• Welcome to the new COTI server. We've moved the Citizens to a new server. Please let us know in the COTI Website issue forum if you find any problems.

"The Lord of the Rings" Meets Traveller

Long ago, I came up with an adventure to introduce Trav to die-hard Fantasy players - here's the condensed story; comments invited:


While trying to catch up to the fleet that would eventually settle the Sword Worlds, the converted freighter SS "Laxenbourg" made a serious navigational screwup, and ended up in what would become the Vanguard Reaches.

After their ship is disabled in a system with a single habitable planet - and an accident that forced a messy evecuation (the sleeperships' wreckage can be found on a moon of one of the system's gas giants) - the colonists (a cult-like LotR revival) quickly fell back on their "training", and quickly slid down to G/TL3, naming their states after those in the books.
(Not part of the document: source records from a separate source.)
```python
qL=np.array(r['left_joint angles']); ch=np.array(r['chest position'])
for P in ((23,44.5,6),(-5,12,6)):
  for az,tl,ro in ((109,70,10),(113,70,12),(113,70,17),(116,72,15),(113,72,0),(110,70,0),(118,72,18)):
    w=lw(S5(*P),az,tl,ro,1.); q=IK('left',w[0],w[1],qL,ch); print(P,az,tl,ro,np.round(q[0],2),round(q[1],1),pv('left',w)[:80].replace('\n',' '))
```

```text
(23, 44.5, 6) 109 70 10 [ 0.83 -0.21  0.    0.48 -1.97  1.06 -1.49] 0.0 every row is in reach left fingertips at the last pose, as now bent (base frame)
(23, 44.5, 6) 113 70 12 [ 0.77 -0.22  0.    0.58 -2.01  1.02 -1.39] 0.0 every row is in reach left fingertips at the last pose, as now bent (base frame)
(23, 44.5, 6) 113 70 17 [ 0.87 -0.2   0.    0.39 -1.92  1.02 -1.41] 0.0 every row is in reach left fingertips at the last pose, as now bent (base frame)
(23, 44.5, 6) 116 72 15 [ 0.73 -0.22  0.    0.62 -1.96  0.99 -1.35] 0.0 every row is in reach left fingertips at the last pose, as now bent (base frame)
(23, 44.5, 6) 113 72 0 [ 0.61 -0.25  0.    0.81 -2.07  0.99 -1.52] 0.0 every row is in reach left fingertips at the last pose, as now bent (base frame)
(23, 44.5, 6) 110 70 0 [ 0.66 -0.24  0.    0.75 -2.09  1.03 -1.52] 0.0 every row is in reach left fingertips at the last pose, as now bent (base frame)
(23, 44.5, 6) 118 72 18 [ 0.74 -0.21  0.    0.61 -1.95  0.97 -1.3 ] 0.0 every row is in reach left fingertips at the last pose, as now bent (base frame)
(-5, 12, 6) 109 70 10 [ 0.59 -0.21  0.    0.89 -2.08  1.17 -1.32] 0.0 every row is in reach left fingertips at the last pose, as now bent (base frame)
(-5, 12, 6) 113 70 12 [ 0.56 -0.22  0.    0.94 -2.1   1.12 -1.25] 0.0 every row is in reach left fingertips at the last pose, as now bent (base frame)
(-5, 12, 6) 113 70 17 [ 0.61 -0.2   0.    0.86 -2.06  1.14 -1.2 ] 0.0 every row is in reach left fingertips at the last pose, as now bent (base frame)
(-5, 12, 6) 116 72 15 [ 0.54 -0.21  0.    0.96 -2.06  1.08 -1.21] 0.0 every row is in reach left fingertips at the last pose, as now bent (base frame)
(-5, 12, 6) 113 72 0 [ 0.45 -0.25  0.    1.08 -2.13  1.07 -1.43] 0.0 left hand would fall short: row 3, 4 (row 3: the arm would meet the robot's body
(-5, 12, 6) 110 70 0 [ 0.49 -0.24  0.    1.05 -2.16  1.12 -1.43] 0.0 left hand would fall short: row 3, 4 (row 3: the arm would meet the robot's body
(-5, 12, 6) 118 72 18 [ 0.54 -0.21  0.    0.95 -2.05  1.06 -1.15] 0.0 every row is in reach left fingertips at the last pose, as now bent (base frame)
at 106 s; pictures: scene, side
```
The Humans, Hobbits and Dwarves are descendants of these cultists; some flora native to the Shire and the Dwarven heartland began causing genetic changes to some descendants, altering their physical forms along the lines of the races in the books, likely via an as-yet-undetermined psionic effect; the flora itself is virtually extinct. These genetic changes are slowly breeding themselves out, and the Hobbits and Dwarves are slowly returning to human-normal.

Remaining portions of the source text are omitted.